My mother chose the latter. She embraced herself as she was and everything else around her too. I think I finally understand how she survived the death of her closest daughter. In the last year of her life, she moved across the country to live near me, welcomed visits from each one of her nine grandchildren, took a road trip over a mountain, traversed piles of snow in her walker to eat at a mountain diner, karaoked with me at downtown club, joined a reading group, and accepted pretty much every invitation she received. She tucked my sister in her heart—along with my father, and her parents, brother, and sister—and got on with life. Until she died herself.
When people die, we don’t see them anymore. Their bodies are cremated or buried. But their essence remains with us. A year after my sister died, I had a dream in which she leaned into me and whispered, almost conspiratorially, “You know, Jule, no one here actually wants to be there again.” I was so shocked by her words, I woke up with a start. I never had that thought before. I assumed dead people would always wish to be alive. But maybe not. This dream also made me realize my sister could still reach out to me. She was dead and gone but still showing up in my thoughts, feelings, and dreams, so not really dead at all. Physically, yes. Emotionally, no.

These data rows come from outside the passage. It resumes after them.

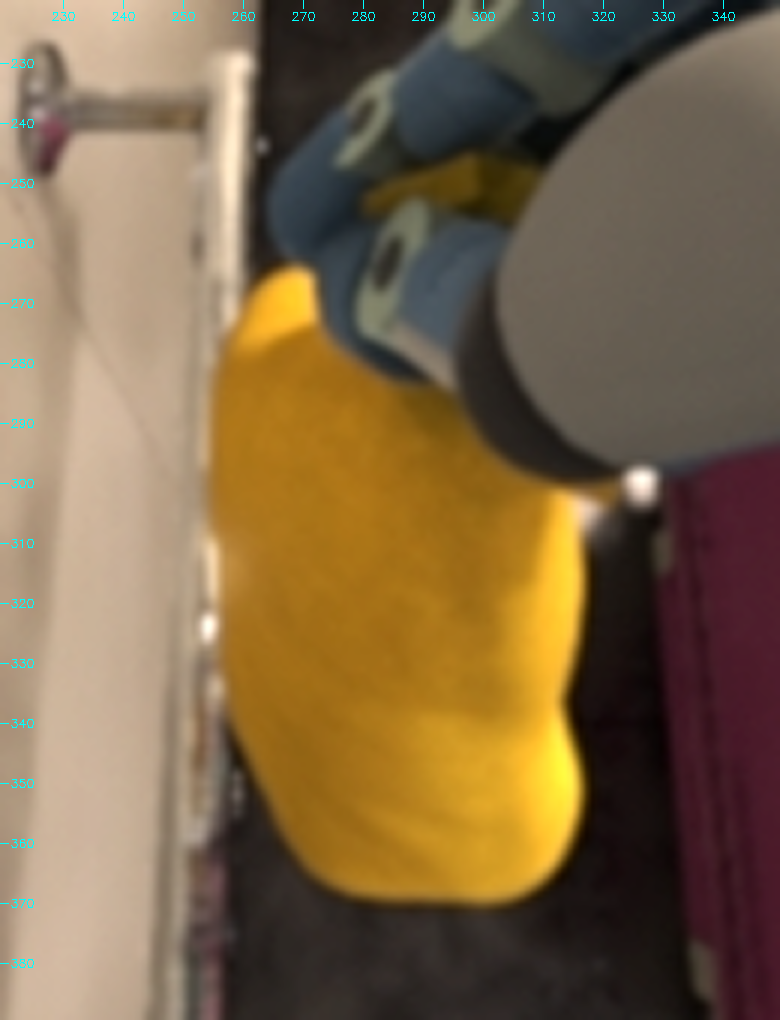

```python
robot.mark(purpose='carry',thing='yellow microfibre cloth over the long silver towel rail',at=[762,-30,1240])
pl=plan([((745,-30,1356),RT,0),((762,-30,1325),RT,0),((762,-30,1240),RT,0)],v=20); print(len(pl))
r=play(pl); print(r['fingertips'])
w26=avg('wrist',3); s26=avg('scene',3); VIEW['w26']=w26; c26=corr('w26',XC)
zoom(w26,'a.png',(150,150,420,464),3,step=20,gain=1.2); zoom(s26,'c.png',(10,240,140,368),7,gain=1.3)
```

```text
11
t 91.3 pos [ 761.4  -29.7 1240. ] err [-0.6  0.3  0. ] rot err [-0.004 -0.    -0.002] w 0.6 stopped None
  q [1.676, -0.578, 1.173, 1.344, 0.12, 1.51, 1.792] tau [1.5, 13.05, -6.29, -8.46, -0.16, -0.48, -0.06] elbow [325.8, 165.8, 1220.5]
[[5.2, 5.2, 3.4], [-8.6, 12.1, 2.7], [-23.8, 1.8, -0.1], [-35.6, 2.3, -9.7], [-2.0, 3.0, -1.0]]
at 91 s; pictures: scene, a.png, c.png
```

Now, like my mother, I no longer fear death for myself or anyone else. I’ve realized the importance of gaining as much knowledge of the people you love while you can so that when they die, you can keep them close. When they die, you can throw on that light sweater of grief and snuggle up. Feel the warmth of the memories, the softness of the shared experiences. Unbutton the top buttons and turn your face to the sun. Your people are always with you.